LOS hombres y mujeres del comercio pasan horas y horas discutiendo, que sí, que no, que quién sabe, y no se deciden a proclamar de una buena vez sus entregadas disposiciones a tal y sus necesidades de cual. Es más, su queja se escucha siempre en un tono de voz más alto que la celebración. Que no sepan que va bien, piensan algunos. Que no te vean el champán. Para no despertar envidias, para no llamar la atención al cobrador de impuestos, para que nadie piense que todo el monte es orégano.

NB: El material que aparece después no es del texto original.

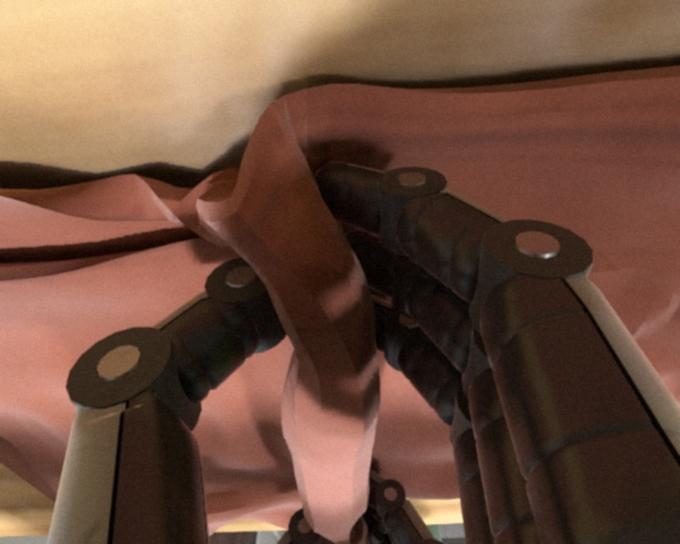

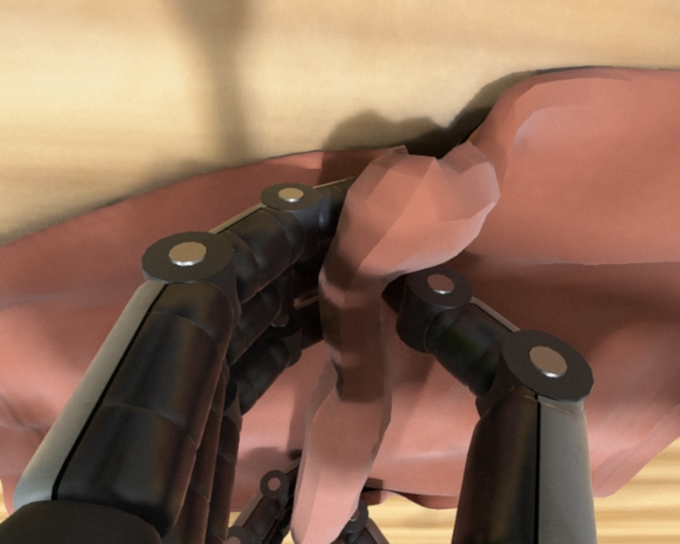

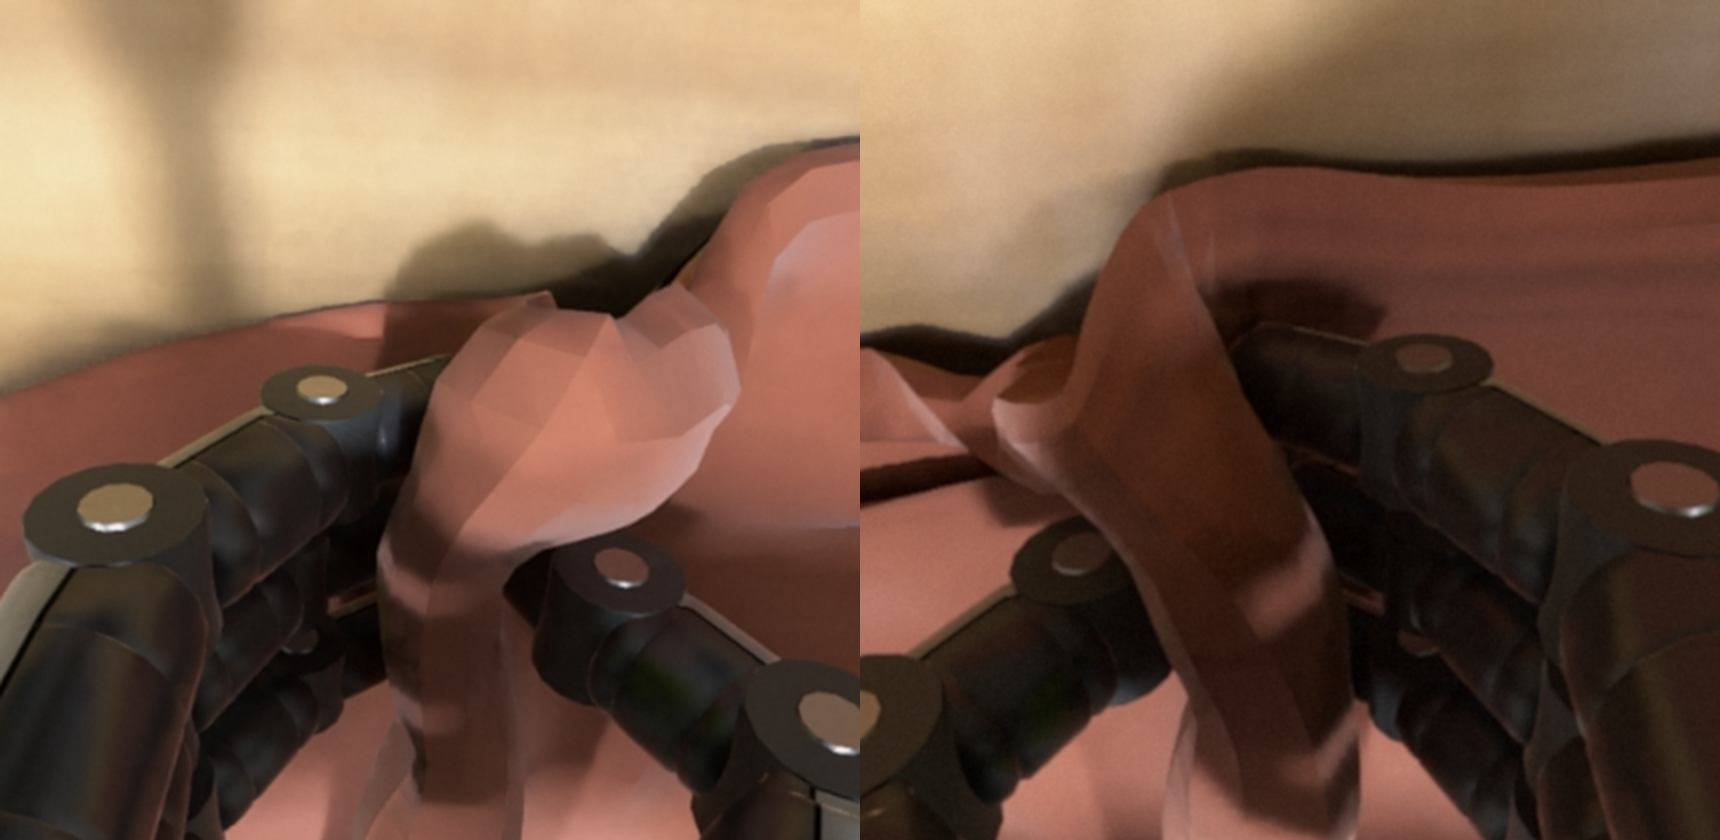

No es esta una diatriba contra la gente del comercio, en su inmensa mayoría pueblo honrado que lo pasa mal porque cambió el modelo al compás que cambiaban todas las respuestas cuando ya se sabían las preguntas que dijo aquel. El comercio es un oficio duro, no tengan duda. Muchos de ustedes, que se dedican a ello lo saben bien. Lo es no hoy, en pleno siglo XXI, sino desde tiempos inmemoriales. El problema de hoy, en esta hora y a esta fecha exacta, radica en lo que les dije: el modelo. Tanto, que si hoy llegásemos a un aula, qué sé yo, de Primero de la ESO y preguntásemos por el significado de la palabra ultramarinos nos llevábamos, más que probablemente, las manos a la cabeza. Es el mismo pueblo al que venden -el mismo del que ellos y ellas forman parte cuando compran...- el que va adquiriendo nuevos hábitos. La compra electrónica, el pago sin dinero en metálico, el traígamelo a casa a tal hora son usos y costumbres de hoy. Ahí sí que puede hacer algo la política: facilitar la integración de los rezagados, ampliar las miras de nuevos mercados cuando el comerciante no tiene posibles, formarles para que los adquieran. Ya sé que a ese viejo arte del buen paño y el buen comercio se le llama, como pidiendo disculpas, artesanía. Es lo que hay. Recuerdo haber leído que ni diez personas iban a los últimos recitales de Blas de Otero. Cuando Blas murió le homenajearon miles. Él no se enteró. Mandaban las apariencias. Como hoy.